Just five days before the election, delegates received a flurry of emails signed by Jews urging them to vote against Ellison because of his alleged anti-Israel and anti-Semitic positions.

“It was an organized campaign,” said one Ellison supporter, “and the Ellison team answered with letters from Jewish members of Congress saying Ellison is not anti-Israel. A letter was also sent from 300 Jewish leaders — including more than 100 rabbis — that said he is not anti-Israel or an anti-Semite. In addition, [Senate Minority Leader Charles] Schumer sent out a statement refuting the charges. … We were taking the attacks seriously and answering them. But the idea that Tom was elected chairman because of these attacks is fiction.”

He noted that although it was a closed ballot, one of the 20 Jewish delegates did publicly say he was voting for Ellison, and that no delegates in any of their meetings before the vote ever raised the allegations.

“The question asked was whether an African-American Muslim can speak to American voters who don’t live in progressive blue states,” said the supporter, referring to Ellison. “That is the question people asked — not is he an anti-Semite and anti-Israel.”

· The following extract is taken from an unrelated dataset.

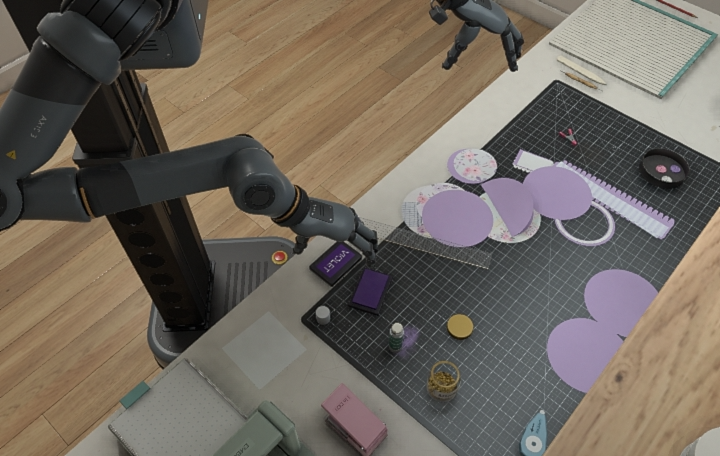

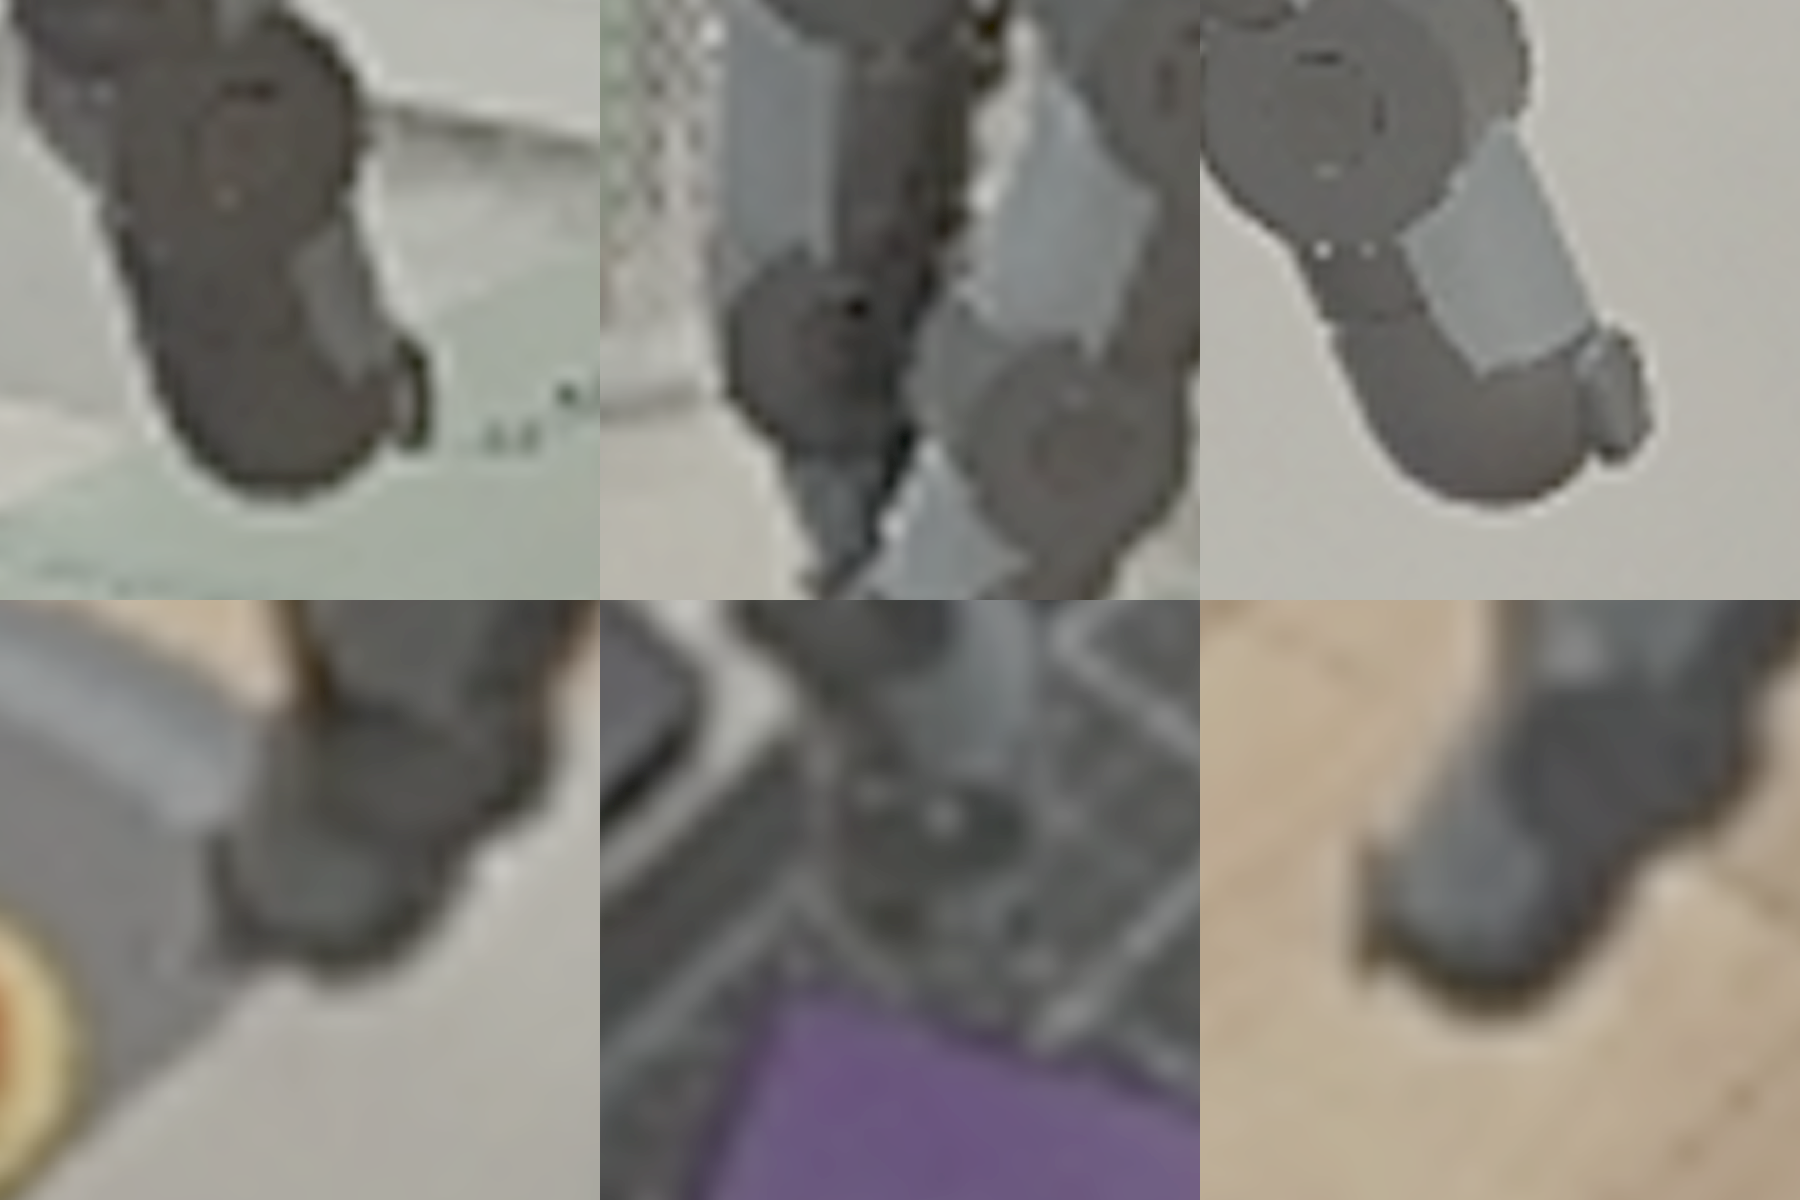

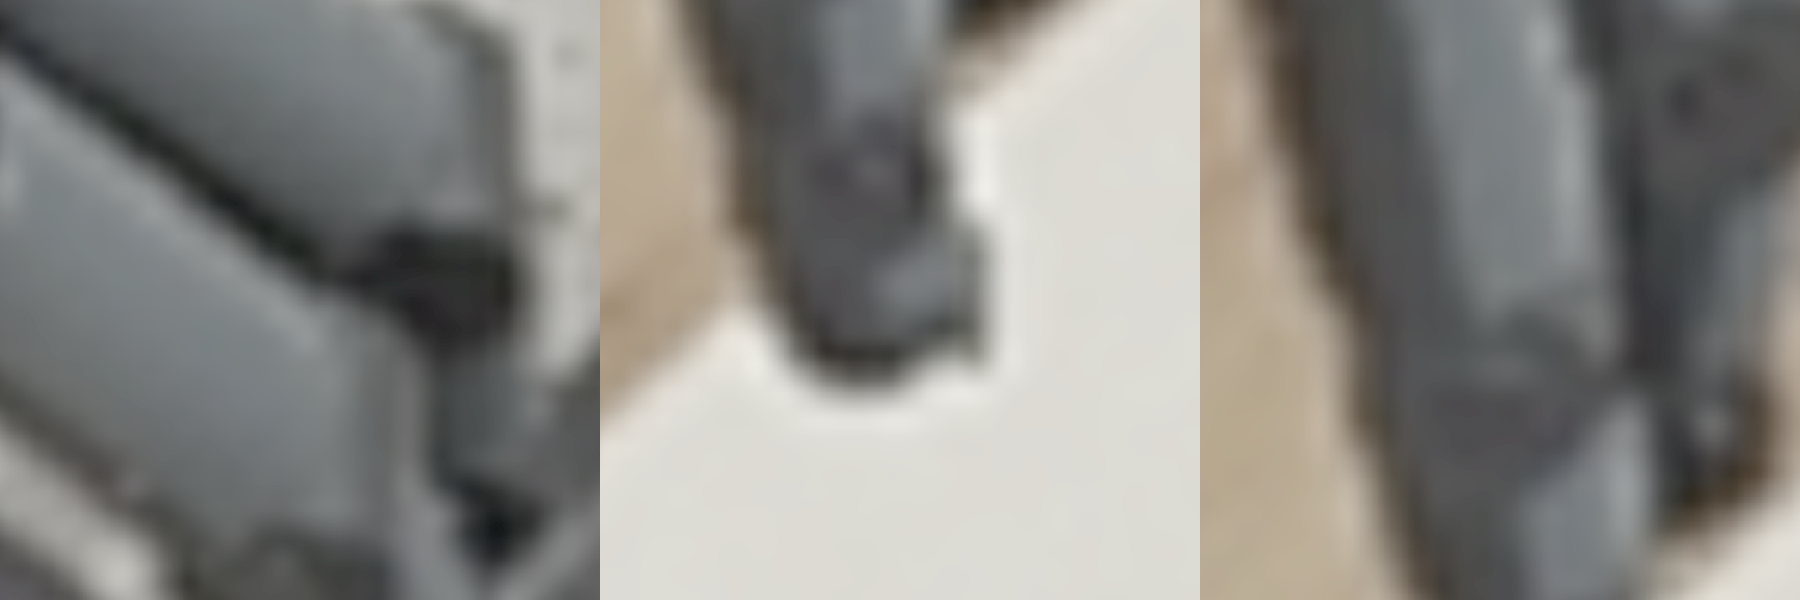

Klein acknowledged that although those were “issues for some people, for most people there were a lot of issues like the economy and jobs and health care and foreign policy that they were focused on — as well as who could do a better job of organizing the Democrats and deliver in the election. … It was not so much policy but who could lead.”

Schumer later tweeted that although he disagreed with some of Ellison’s past positions, he supported him after seeing Ellison “orchestrate one of the most pro-Israel platforms in decades.”

Fishman, the Brandeis professor, said that although she believes Ellison’s “lukewarm attitude toward Israel and his past flirtation with radical anti-Semites affected the [Democrats’] decision, but mostly Ellison lost because he is a proxy for [Vermont Sen. Bernie] Sanders’ left-wing identity policies and disdain for traditional centrist Democrats.”

Stosh Cotler, CEO of Bend the Arc Jewish Action, one of the few Jewish groups to comment on the election, said in a statement that Ellison’s election as vice-chairman was an “important step toward unity and ensuring that the diversity of viewpoints within the party is reflected in its leadership.”

The American Jewish Committee also congratulated Perez, noting that he had a “distinguished legal and political career, having served on the staff of the late Senator Ted Kennedy and as Assistant Attorney General for Civil Rights” before becoming Secretary of Labor in the Obama administration.

“The son of immigrants from the Dominican Republic, he embodies the diversity of America and strongly supports government action against hate-crimes,” the statement said. “Mr. Perez is also a longtime friend of the State of Israel, has visited the country, and has spoken out forcefully against the BDS (boycott, divestment, and sanctions) movement that seeks to delegitimize the Jewish state.”